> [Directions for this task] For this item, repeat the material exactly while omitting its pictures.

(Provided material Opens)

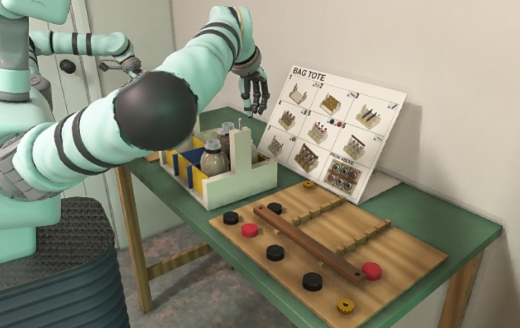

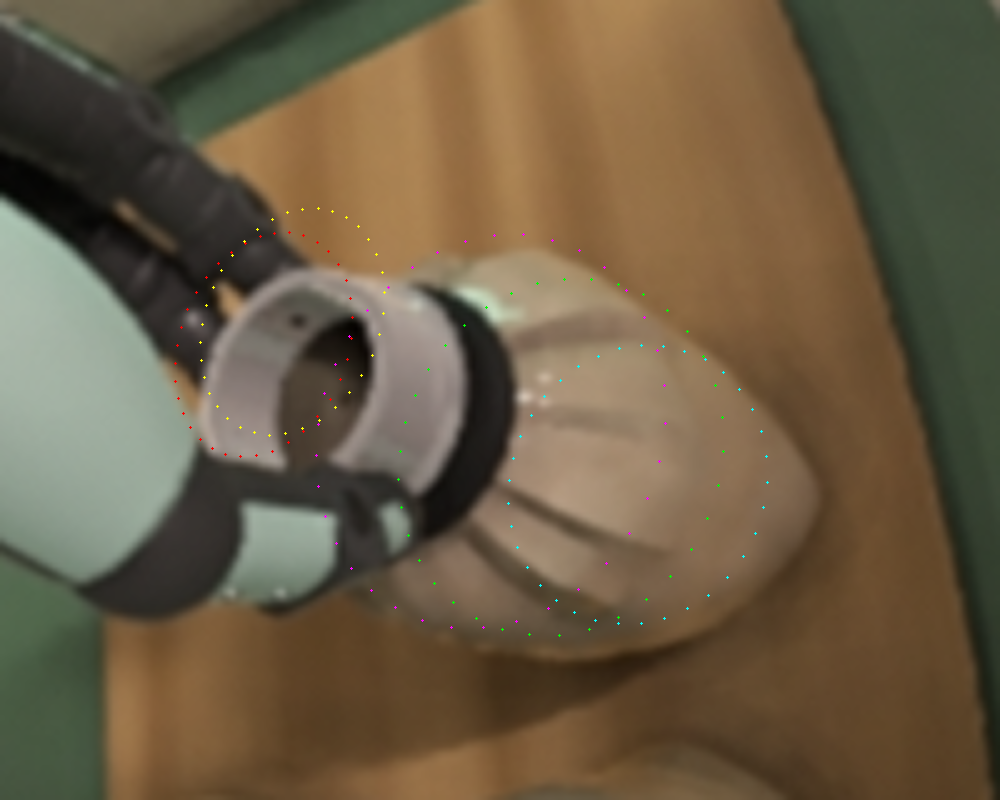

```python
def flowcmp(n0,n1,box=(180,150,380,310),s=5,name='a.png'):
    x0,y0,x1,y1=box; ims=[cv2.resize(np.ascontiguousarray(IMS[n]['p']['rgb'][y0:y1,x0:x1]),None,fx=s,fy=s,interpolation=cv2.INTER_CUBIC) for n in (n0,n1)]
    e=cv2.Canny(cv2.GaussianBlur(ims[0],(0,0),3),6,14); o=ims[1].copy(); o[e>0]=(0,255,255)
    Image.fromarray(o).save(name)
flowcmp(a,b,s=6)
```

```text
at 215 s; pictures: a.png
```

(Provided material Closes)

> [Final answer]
```python
def flowcmp(n0,n1,box=(180,150,380,310),s=5,name='a.png'):
    x0,y0,x1,y1=box; ims=[cv2.resize(np.ascontiguousarray(IMS[n]['p']['rgb'][y0:y1,x0:x1]),None,fx=s,fy=s,interpolation=cv2.INTER_CUBIC) for n in (n0,n1)]
    e=cv2.Canny(cv2.GaussianBlur(ims[0],(0,0),3),6,14); o=ims[1].copy(); o[e>0]=(0,255,255)
    Image.fromarray(o).save(name)
flowcmp(a,b,s=6)
```

```text
at 215 s; pictures: a.png
```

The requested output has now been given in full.